Last Updated: 28 July 2012


IN THE HIGH COURT OF NEW ZEALAND WHANGAREI REGISTRY

CIV-2011-488-663 [2012] NZHC 1759

BETWEEN IN THE ESTATE OF NANCY MCCABE Deceased

Hearing: On the Papers

Counsel: WD McKean for the Executors

AG Rowe for Caveator

Judgment: 19 July 2012

COSTS JUDGMENT OF TOOGOOD J


This judgment was delivered by me on 19 July 2012 at 2:30 pm

Pursuant to Rule 11.5 High Court Rules


Registrar/Deputy Registrar

Solicitors:

WD McKean, Webb Ross, Whangarei: wayne.mckean@webbross.co.nz

AG Rowe, Wells & Co., Auckland: remuera@wellslawyers.co.nz

ESTATE OF N MCCABE HC WHA CIV-2011-488-663 [19 July 2012]

Introduction

[1] Nancy McCabe (“Mrs McCabe” or “the deceased”) died on 22 September

2011, leaving a will dated 5 April 2005 (“the Will”). In terms of the Will, two of Mrs McCabe’s children, Irene Misiepo and Robert McCabe (together “the executors”), were appointed the executors of her estate. On 11 October 2011, Bruce McCabe (“the caveator”), the deceased’s eldest child, lodged a caveat under s 60 of the Administration Act 1969 against a grant of probate of the Will.

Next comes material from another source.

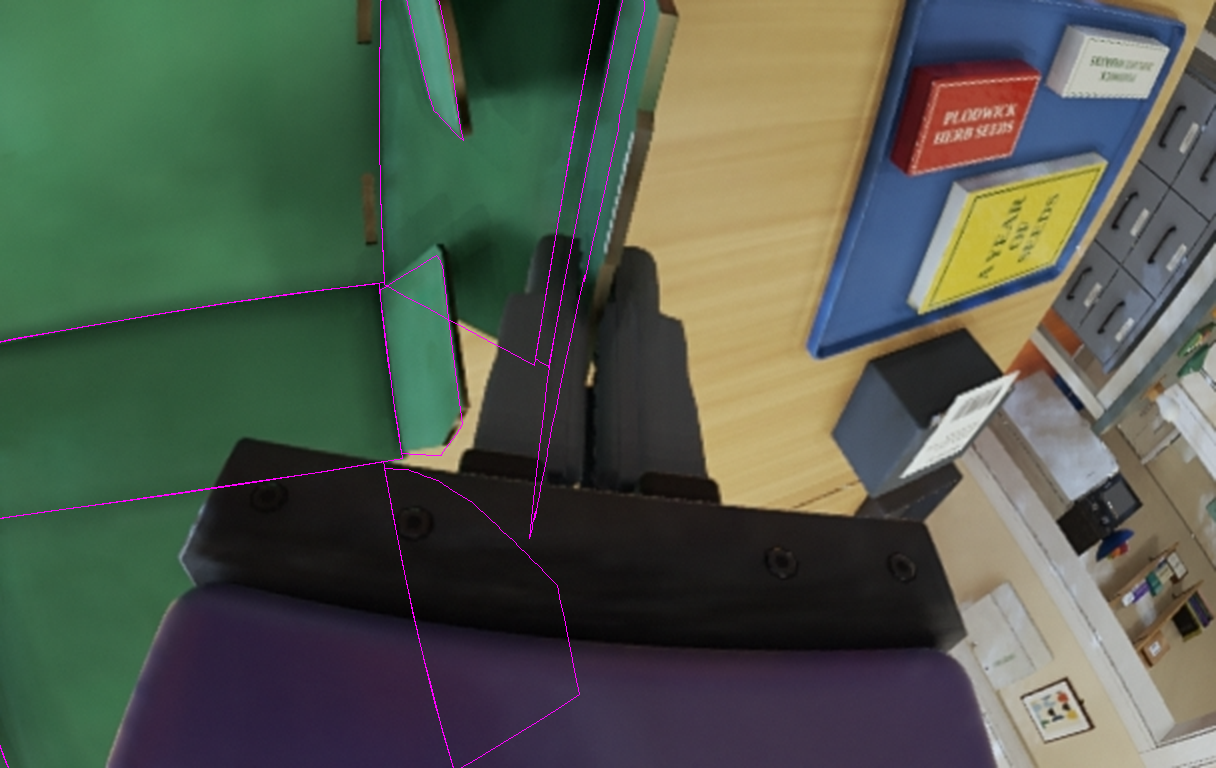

[2] By application dated 9 November 2011, the executors sought an order nisi for probate of the Will. An order nisi was granted by Peters J on 11 November 2011, and the caveator was directed to show cause by 9am on 1 December 2011 why probate should not be granted.

[3] The caveator has now withdrawn his opposition to the grant of probate and the grant has been made absolute. The executors and the caveator have filed detailed memoranda and supporting affidavits as to costs.

Background

[4] The effect of Ms McCabe’s dispositions is that three of her children

(including the caveator) will not receive any benefit under the Will. On 29

November 2011, an affidavit by Bruce McCabe in opposition to the grant of probate to the executors was filed. Further affidavits in opposition were filed subsequently by another of the deceased’s sons, Ivan McCabe; Ivan’s wife, Elizabeth; and Bruce’s wife, Kathleen.

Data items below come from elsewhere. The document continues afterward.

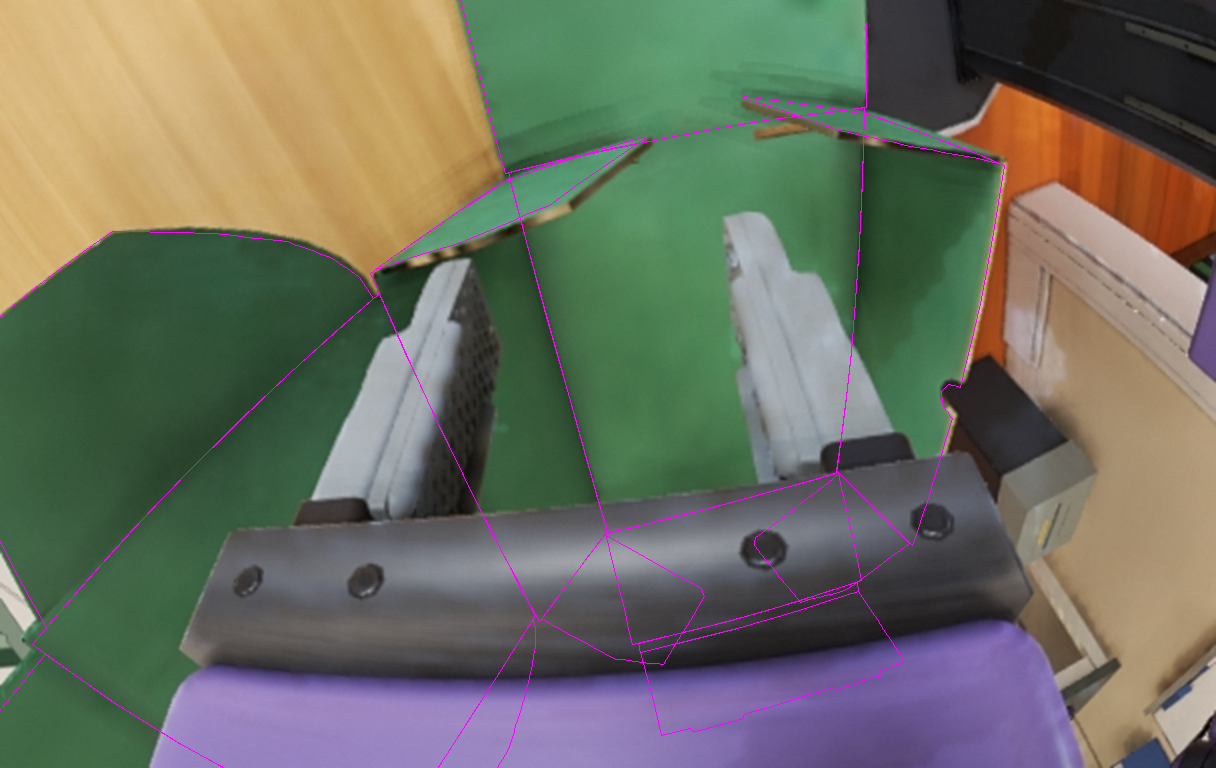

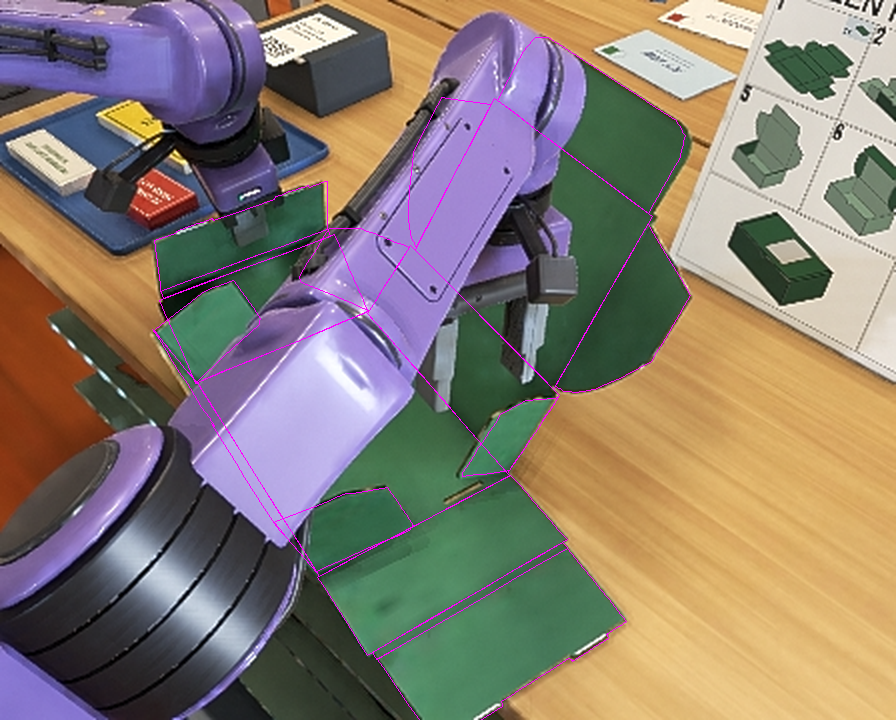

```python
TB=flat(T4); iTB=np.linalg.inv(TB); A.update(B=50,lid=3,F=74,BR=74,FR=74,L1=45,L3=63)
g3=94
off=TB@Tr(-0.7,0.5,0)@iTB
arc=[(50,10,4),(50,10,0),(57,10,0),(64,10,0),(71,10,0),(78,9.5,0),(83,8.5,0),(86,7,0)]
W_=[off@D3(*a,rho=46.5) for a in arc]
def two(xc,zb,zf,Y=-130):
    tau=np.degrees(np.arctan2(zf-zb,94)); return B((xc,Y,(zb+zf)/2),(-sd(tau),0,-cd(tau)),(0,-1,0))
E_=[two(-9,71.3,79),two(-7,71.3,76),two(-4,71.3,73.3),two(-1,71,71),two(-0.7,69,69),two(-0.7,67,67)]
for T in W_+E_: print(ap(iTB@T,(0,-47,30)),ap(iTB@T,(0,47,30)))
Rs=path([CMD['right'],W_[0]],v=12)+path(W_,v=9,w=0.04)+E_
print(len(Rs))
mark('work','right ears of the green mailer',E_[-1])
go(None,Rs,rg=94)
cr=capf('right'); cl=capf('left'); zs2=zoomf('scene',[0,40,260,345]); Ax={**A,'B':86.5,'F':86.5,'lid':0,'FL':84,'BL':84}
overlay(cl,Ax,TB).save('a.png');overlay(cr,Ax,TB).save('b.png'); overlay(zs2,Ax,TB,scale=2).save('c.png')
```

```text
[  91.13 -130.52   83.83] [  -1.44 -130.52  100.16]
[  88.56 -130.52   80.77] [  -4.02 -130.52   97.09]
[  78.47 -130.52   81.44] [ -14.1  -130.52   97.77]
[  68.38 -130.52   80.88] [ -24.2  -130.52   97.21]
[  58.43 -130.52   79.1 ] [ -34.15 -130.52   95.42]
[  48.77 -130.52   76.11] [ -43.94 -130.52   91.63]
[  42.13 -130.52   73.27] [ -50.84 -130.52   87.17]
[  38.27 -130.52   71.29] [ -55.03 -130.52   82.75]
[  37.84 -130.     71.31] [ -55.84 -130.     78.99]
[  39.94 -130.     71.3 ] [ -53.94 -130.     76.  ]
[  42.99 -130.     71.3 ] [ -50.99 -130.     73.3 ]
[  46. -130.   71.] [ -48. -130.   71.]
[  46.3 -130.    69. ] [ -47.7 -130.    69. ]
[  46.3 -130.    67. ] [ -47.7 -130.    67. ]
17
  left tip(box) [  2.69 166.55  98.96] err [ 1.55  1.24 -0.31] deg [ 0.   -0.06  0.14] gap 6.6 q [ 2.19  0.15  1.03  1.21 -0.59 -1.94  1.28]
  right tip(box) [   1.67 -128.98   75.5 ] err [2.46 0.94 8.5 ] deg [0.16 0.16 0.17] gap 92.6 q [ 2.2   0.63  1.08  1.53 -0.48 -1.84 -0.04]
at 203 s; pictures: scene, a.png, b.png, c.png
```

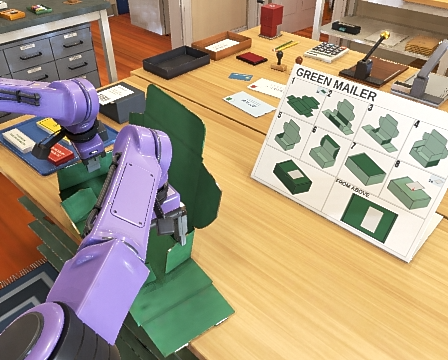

[5] Bruce McCabe’s challenge to the validity of the Will was based on an allegation that his mother may have been unduly influenced and coerced as to the terms of the disposition of her estate by her youngest child, Robert McCabe. Counsel for the executors enumerated 35 purported grounds relied upon for Bruce McCabe’s allegations. They include disputes between the siblings and their mother over the estate of Mrs McCabe’s late husband, Bernard, including a matrimonial

property claim against that estate by Mrs McCabe in 2002; allegations that Robert McCabe authored correspondence signed by the deceased in 2005; and allegations of questionable conduct by Robert McCabe in his capacity as the person with effective control of the family farms. Bruce McCabe alleged that a solicitor acting for Mrs McCabe in the matrimonial property case expressed concern about Robert’s influence over her.

[6] Extensive affidavits in response were filed by the executors and others, including Robert McCabe’s son Micheal, and two solicitors who acted for or advised Mrs McCabe in respect of her will and estate matters. The allegations of undue influence or coercion were denied; the solicitors who dealt with Mrs McCabe over relevant matters appear to have been satisfied that the terms of the Will reflected Mrs McCabe's views as to the disposition of her estate free of any improper conduct by any other person. There was also an affidavit from a legal secretary who produced a

2002 will in which Mrs McCabe expressly excluded Bruce from any benefit

"because of his behaviour and actions since the death of [her] late husband."

[7] Bruce McCabe withdrew his opposition to the grant of probate after having had an opportunity to consider the views of the independent witnesses. He has commenced other High Court proceedings in relation to a family trust settled by his late father, which, he says, are more suited to addressing his concerns about the conduct of other family members. In respect of the probate proceeding, he made an open offer to the executors to pay schedule costs of $10,904, calculated on a 2B basis. The offer was rejected.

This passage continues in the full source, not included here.